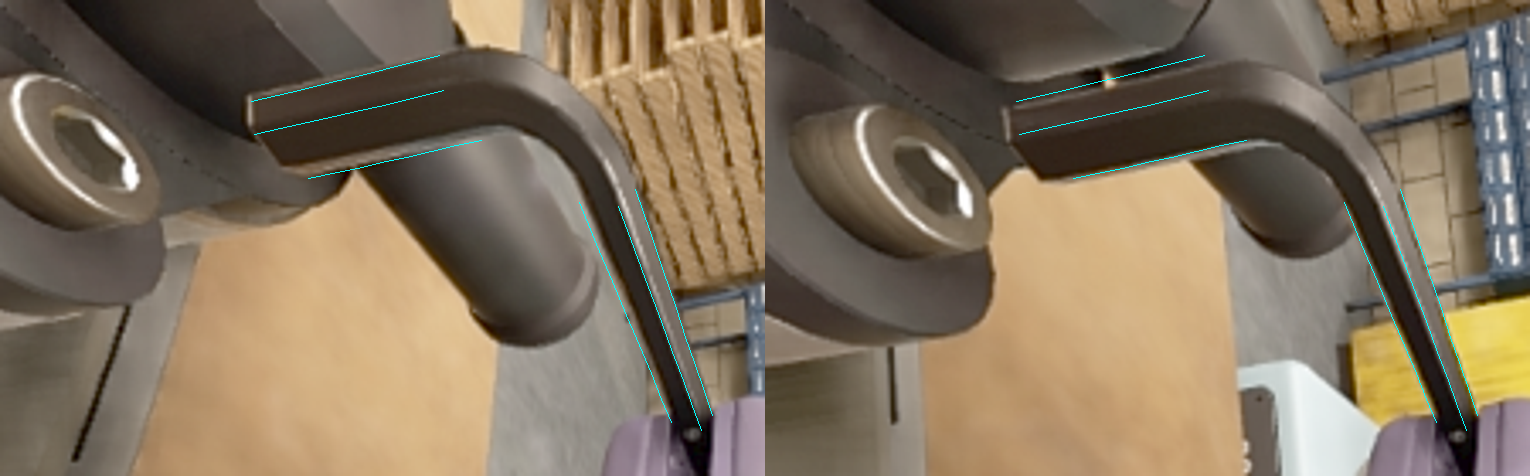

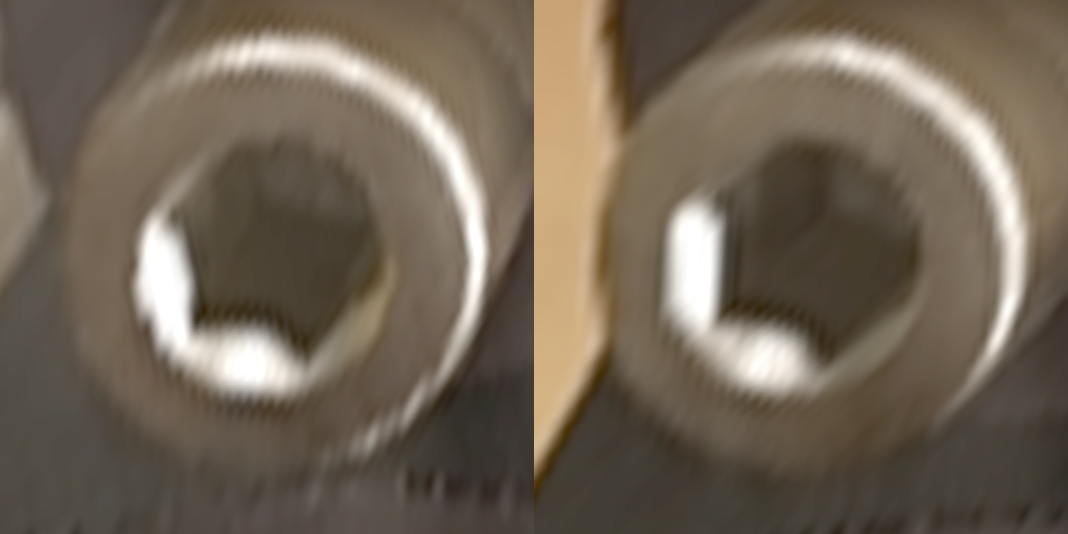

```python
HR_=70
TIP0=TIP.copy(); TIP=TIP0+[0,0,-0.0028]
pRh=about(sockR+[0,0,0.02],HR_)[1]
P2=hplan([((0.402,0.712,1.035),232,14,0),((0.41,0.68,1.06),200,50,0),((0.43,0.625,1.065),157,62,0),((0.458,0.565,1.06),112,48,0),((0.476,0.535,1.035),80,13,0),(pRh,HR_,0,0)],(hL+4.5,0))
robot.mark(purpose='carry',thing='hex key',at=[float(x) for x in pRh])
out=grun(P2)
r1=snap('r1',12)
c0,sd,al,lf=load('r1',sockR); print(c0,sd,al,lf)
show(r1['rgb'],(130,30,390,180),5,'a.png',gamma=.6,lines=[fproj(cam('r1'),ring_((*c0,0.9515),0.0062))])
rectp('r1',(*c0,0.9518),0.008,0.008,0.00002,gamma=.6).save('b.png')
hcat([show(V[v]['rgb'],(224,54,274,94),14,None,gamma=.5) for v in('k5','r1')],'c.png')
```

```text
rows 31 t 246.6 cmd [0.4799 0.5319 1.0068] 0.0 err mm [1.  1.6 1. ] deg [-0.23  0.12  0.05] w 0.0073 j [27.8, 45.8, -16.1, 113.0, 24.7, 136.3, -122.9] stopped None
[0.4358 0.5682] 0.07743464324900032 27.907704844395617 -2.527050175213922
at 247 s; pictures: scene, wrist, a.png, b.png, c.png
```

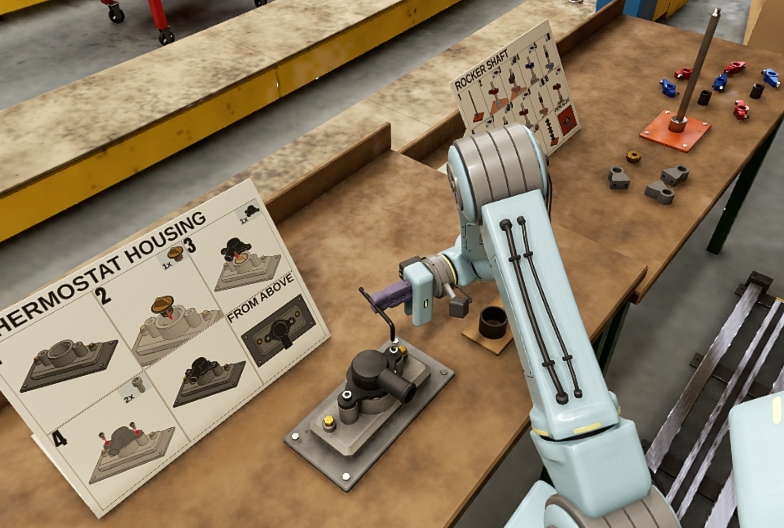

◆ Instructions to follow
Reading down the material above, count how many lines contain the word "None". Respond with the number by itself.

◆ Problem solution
2